Loading svg Please wait while we translate the article
Willy nahm sich einen Bleistift und Papier und versuchte, die Tonfolgen als Striche und Punkte aufzuschreiben. Foto: Pixabay
Willy nahm sich einen Bleistift und Papier und versuchte, die Tonfolgen als Striche und Punkte aufzuschreiben. Foto: Pixabay

Blauer Diamant

„Blauer Diamant" ist ein detailreicher und lesenswerter Roman über den Lebensweg eines Einwanderers in Deutsch-Südwestafrika zur Zeit der großen Diamantenfunde. Lassen Sie sich in das Jahr 1909 versetzen und fahren mit Willy, der Hauptperson dieses Romans, nach Südwestafrika nach Lüderitzbucht. In der Nähe hatte man Diamanten entdeckt. Wer ist die schöne Fremde auf dem Schiff ,Windhuk'? Kann der reiche Diamanthändler Alexander Winter, Besitzer der Farm BLAUER DIAMANT, mit seinem von einem Leoparden entstellten Gesicht psychisch fertig werden? Wie war das beim Bau der Bahntrasse von Windhoek nach Keetmanshoop und wie heilte der Medizinmann Willy?
43. Folge



Jetzt wurde es ernst, ich musste in die Wildnis. Die ersten Kilometer Bahngleise waren schon verlegt und die Versorgung des Bautrupps von Windhuk aus war bisher kein Problem gewesen. Aber nun war die Strecke zu weit, um jedes Mal wegen Dingen des täglichen Bedarfs nach Windhuk zu fahren. Auch das Baumaterial musste vor Ort gelagert werden.

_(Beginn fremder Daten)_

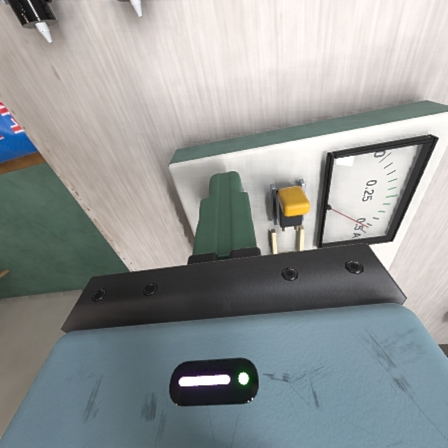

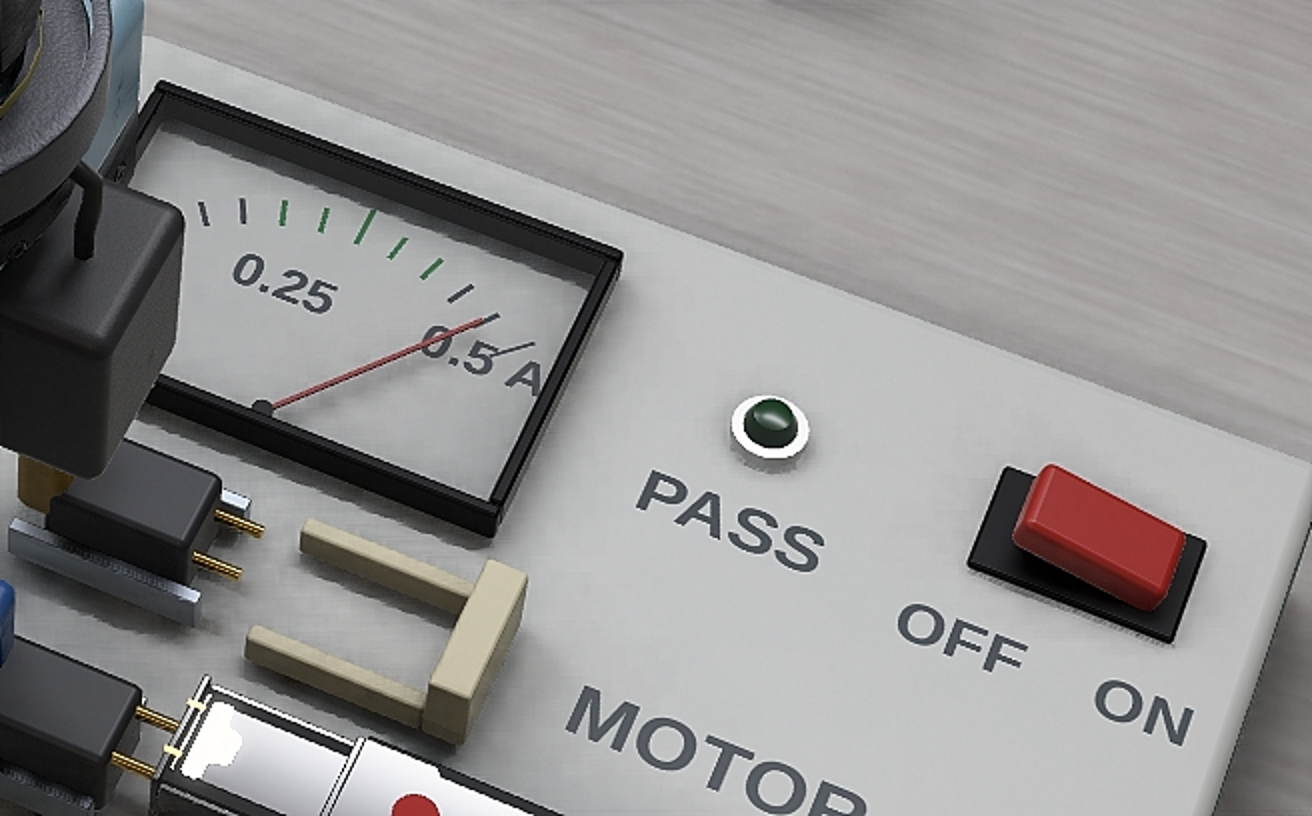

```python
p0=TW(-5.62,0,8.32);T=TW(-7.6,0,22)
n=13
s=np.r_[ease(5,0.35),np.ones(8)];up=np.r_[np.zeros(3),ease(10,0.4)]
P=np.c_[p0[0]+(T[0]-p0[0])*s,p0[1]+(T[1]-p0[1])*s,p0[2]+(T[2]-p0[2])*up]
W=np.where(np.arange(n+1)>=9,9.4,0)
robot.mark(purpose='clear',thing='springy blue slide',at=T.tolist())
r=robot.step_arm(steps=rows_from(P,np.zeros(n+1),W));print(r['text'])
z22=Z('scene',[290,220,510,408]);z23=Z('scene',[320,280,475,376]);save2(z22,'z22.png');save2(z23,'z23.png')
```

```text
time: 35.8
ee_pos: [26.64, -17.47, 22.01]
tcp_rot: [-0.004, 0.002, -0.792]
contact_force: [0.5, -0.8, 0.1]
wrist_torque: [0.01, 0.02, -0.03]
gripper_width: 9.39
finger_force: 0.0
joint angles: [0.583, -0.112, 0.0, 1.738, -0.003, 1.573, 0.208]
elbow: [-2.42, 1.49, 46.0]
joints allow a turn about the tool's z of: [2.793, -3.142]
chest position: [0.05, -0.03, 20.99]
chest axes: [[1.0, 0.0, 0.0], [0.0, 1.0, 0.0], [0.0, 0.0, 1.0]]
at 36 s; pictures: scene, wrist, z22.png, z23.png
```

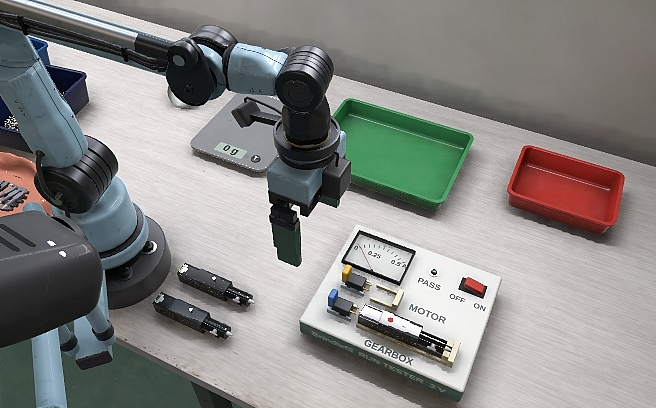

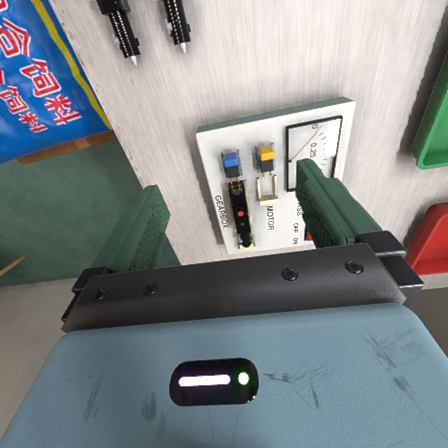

Nach einer längeren, unbequemen Fahrt auf Holzbänken im Transportwagen des Materialzuges traf ich an meinem künftigen Arbeitsplatz ein. Die von Windhuk nach Keetmannshop und weiter nach Südafrika zu bauende Eisenbahnlinie war jedoch nicht die Schmalspurbahn, mit der ich von Swakopmund nach Windhuk gefahren war. Hier wurden Schienen für die in Südafrika gebräuchliche größere Kapspur mit einer Spurweite von 3½ englischen Fuß, beziehungsweise 1 067 Millimetern, verlegt. Entsprechend hatten wir für die Versorgung auch die größeren Waggons und eine dazu passende Lokomotive.

Im Camp angekommen, zeigte man mir meinen Store. Das war eine in einen vorderen und einen hinteren Bereich eingeteilte Holzbaracke mit Wellblechdach. Der Store war bereits im Laufe der letzten Woche von den Gleisarbeitern zusammen mit dem Camp unter hohen, weiter auseinander stehenden Bäumen und Büschen aufgebaut worden. Aus Platzgründen hatten sie ihn etwa 50 Meter von ihrem Camp entfernt aufgestellt.

Die vier Holzwände und das Wellblechdach meines Stores waren so miteinander verschraubt, dass ein kleiner Luftspalt von ungefähr vier Zentimetern zwischen Wand und Decke blieb. Da konnte einerseits die warme Luft abziehen, aber es konnten auch ebenso Insekten hereinkrabbeln. Diesen Spalt musste ich umgehend mit Streifen aus Moskitonetzgaze sichern, bevor meine Ware kam und der Lagerraum vollgepackt war. An den Stirnseiten waren jeweils eine Tür mit Fenstern und je zwei Fenster an den langen Seiten. Auf der Rückseite, sozusagen neben meinem Privateingang, hatte man ein großes Fass auf ein Gestell in Dachhöhe montiert und darunter an einem Rohr mit einem Hahn eine Duschbrause angebracht. Den Hahn konnte ich durch Ziehen an einer von zwei Ketten, die einen Hebel bewegten, öffnen oder schließen. Weiterhin gehörte eine Leiter zu meiner Ausrüstung. Im Normalfall wurde das Wasser mit dem Materialzug in großen Tanks angeliefert. Zum Duschen wäre es aber zu kostbar gewesen. Hier brauchte ich jedoch nur vom kleinen Bach in der Nähe, der zur Zeit Wasser führte, Wasser zu holen oder holen zu lassen, mit dem Eimer die Leiter hinaufzuklettern und das Wasser in das Fass zu füllen, dann würde ich duschen können. Es war gut gedacht, aber bei der Hitze war das Wasserschleppen nicht nach meinem Geschmack. Ich werde mich wohl in den nächsten Tagen doch im Waschbecken waschen, sagte ich mir.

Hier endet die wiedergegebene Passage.